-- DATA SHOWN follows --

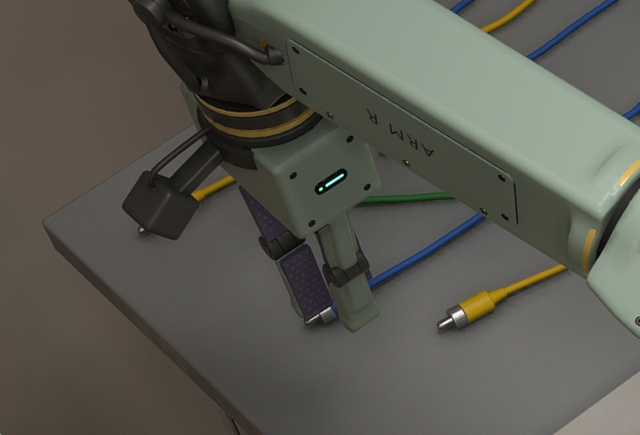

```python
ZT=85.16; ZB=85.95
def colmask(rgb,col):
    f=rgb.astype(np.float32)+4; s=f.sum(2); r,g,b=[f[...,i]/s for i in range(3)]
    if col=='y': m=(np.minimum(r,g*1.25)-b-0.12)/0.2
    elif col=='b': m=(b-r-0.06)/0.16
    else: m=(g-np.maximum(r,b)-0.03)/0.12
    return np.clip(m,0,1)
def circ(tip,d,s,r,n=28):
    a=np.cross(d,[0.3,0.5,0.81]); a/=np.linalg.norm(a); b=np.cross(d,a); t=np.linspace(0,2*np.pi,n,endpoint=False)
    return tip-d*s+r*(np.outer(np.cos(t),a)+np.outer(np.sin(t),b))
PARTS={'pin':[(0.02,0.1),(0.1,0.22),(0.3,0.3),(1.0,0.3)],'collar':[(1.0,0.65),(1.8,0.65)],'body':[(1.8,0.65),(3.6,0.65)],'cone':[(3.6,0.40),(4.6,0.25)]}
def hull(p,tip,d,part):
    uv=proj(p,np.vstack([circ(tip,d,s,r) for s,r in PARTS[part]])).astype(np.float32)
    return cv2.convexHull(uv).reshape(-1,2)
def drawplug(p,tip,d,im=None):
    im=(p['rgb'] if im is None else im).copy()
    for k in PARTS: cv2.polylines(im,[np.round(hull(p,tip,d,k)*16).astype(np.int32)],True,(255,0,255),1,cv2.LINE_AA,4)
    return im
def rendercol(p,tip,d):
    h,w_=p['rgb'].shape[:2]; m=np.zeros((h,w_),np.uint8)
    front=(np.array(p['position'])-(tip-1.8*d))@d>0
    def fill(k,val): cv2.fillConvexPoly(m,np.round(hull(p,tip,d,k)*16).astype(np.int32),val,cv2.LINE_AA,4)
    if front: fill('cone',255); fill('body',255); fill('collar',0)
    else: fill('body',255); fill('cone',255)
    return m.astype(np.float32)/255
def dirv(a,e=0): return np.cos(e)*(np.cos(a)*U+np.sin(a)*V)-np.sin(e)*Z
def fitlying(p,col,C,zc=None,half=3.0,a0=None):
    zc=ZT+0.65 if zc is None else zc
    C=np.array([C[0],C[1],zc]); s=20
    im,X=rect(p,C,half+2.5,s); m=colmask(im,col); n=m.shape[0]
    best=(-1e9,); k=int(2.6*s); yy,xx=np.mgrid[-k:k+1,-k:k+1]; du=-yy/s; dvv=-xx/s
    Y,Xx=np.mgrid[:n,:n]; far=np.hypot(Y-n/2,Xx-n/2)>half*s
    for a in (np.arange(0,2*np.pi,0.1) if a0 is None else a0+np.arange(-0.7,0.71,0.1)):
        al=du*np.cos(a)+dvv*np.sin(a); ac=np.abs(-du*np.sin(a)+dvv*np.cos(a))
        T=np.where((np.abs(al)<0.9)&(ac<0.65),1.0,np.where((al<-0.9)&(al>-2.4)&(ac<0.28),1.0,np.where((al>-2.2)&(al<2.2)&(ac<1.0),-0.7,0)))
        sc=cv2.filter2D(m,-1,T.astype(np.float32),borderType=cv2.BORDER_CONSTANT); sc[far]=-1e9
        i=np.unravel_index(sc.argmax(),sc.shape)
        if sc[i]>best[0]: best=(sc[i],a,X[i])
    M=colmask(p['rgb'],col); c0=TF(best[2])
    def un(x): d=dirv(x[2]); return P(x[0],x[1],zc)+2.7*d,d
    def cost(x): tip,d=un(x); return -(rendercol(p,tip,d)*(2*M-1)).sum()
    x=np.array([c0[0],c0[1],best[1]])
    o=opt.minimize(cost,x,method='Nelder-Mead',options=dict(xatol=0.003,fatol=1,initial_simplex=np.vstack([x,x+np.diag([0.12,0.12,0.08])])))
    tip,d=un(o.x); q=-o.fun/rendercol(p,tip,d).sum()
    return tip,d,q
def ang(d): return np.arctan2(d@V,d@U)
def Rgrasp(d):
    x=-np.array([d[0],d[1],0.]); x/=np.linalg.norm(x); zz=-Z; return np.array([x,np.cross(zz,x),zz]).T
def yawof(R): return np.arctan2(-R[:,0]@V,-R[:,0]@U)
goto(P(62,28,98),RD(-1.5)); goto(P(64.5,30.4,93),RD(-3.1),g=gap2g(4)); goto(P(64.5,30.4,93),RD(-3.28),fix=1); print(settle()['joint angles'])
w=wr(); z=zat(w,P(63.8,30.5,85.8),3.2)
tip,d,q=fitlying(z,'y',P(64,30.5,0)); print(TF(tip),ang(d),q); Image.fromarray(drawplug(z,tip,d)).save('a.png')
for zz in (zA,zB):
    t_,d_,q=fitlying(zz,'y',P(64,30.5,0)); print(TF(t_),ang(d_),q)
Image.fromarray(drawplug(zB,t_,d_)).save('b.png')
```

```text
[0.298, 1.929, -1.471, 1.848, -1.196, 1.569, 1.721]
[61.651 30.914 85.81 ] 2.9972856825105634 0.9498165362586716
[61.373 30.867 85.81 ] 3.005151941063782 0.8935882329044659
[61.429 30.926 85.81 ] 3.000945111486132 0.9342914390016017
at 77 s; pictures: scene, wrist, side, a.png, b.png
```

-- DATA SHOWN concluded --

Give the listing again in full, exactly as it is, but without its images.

```python
ZT=85.16; ZB=85.95
def colmask(rgb,col):
    f=rgb.astype(np.float32)+4; s=f.sum(2); r,g,b=[f[...,i]/s for i in range(3)]
    if col=='y': m=(np.minimum(r,g*1.25)-b-0.12)/0.2
    elif col=='b': m=(b-r-0.06)/0.16
    else: m=(g-np.maximum(r,b)-0.03)/0.12
    return np.clip(m,0,1)
def circ(tip,d,s,r,n=28):
    a=np.cross(d,[0.3,0.5,0.81]); a/=np.linalg.norm(a); b=np.cross(d,a); t=np.linspace(0,2*np.pi,n,endpoint=False)
    return tip-d*s+r*(np.outer(np.cos(t),a)+np.outer(np.sin(t),b))
PARTS={'pin':[(0.02,0.1),(0.1,0.22),(0.3,0.3),(1.0,0.3)],'collar':[(1.0,0.65),(1.8,0.65)],'body':[(1.8,0.65),(3.6,0.65)],'cone':[(3.6,0.40),(4.6,0.25)]}
def hull(p,tip,d,part):
    uv=proj(p,np.vstack([circ(tip,d,s,r) for s,r in PARTS[part]])).astype(np.float32)
    return cv2.convexHull(uv).reshape(-1,2)
def drawplug(p,tip,d,im=None):
    im=(p['rgb'] if im is None else im).copy()
    for k in PARTS: cv2.polylines(im,[np.round(hull(p,tip,d,k)*16).astype(np.int32)],True,(255,0,255),1,cv2.LINE_AA,4)
    return im
def rendercol(p,tip,d):
    h,w_=p['rgb'].shape[:2]; m=np.zeros((h,w_),np.uint8)
    front=(np.array(p['position'])-(tip-1.8*d))@d>0
    def fill(k,val): cv2.fillConvexPoly(m,np.round(hull(p,tip,d,k)*16).astype(np.int32),val,cv2.LINE_AA,4)
    if front: fill('cone',255); fill('body',255); fill('collar',0)
    else: fill('body',255); fill('cone',255)
    return m.astype(np.float32)/255
def dirv(a,e=0): return np.cos(e)*(np.cos(a)*U+np.sin(a)*V)-np.sin(e)*Z
def fitlying(p,col,C,zc=None,half=3.0,a0=None):
    zc=ZT+0.65 if zc is None else zc
    C=np.array([C[0],C[1],zc]); s=20
    im,X=rect(p,C,half+2.5,s); m=colmask(im,col); n=m.shape[0]
    best=(-1e9,); k=int(2.6*s); yy,xx=np.mgrid[-k:k+1,-k:k+1]; du=-yy/s; dvv=-xx/s
    Y,Xx=np.mgrid[:n,:n]; far=np.hypot(Y-n/2,Xx-n/2)>half*s
    for a in (np.arange(0,2*np.pi,0.1) if a0 is None else a0+np.arange(-0.7,0.71,0.1)):
        al=du*np.cos(a)+dvv*np.sin(a); ac=np.abs(-du*np.sin(a)+dvv*np.cos(a))
        T=np.where((np.abs(al)<0.9)&(ac<0.65),1.0,np.where((al<-0.9)&(al>-2.4)&(ac<0.28),1.0,np.where((al>-2.2)&(al<2.2)&(ac<1.0),-0.7,0)))
        sc=cv2.filter2D(m,-1,T.astype(np.float32),borderType=cv2.BORDER_CONSTANT); sc[far]=-1e9
        i=np.unravel_index(sc.argmax(),sc.shape)
        if sc[i]>best[0]: best=(sc[i],a,X[i])
    M=colmask(p['rgb'],col); c0=TF(best[2])
    def un(x): d=dirv(x[2]); return P(x[0],x[1],zc)+2.7*d,d
    def cost(x): tip,d=un(x); return -(rendercol(p,tip,d)*(2*M-1)).sum()
    x=np.array([c0[0],c0[1],best[1]])
    o=opt.minimize(cost,x,method='Nelder-Mead',options=dict(xatol=0.003,fatol=1,initial_simplex=np.vstack([x,x+np.diag([0.12,0.12,0.08])])))
    tip,d=un(o.x); q=-o.fun/rendercol(p,tip,d).sum()
    return tip,d,q
def ang(d): return np.arctan2(d@V,d@U)
def Rgrasp(d):
    x=-np.array([d[0],d[1],0.]); x/=np.linalg.norm(x); zz=-Z; return np.array([x,np.cross(zz,x),zz]).T
def yawof(R): return np.arctan2(-R[:,0]@V,-R[:,0]@U)
goto(P(62,28,98),RD(-1.5)); goto(P(64.5,30.4,93),RD(-3.1),g=gap2g(4)); goto(P(64.5,30.4,93),RD(-3.28),fix=1); print(settle()['joint angles'])
w=wr(); z=zat(w,P(63.8,30.5,85.8),3.2)
tip,d,q=fitlying(z,'y',P(64,30.5,0)); print(TF(tip),ang(d),q); Image.fromarray(drawplug(z,tip,d)).save('a.png')
for zz in (zA,zB):
    t_,d_,q=fitlying(zz,'y',P(64,30.5,0)); print(TF(t_),ang(d_),q)
Image.fromarray(drawplug(zB,t_,d_)).save('b.png')
```

```text
[0.298, 1.929, -1.471, 1.848, -1.196, 1.569, 1.721]
[61.651 30.914 85.81 ] 2.9972856825105634 0.9498165362586716
[61.373 30.867 85.81 ] 3.005151941063782 0.8935882329044659
[61.429 30.926 85.81 ] 3.000945111486132 0.9342914390016017
at 77 s; pictures: scene, wrist, side, a.png, b.png
```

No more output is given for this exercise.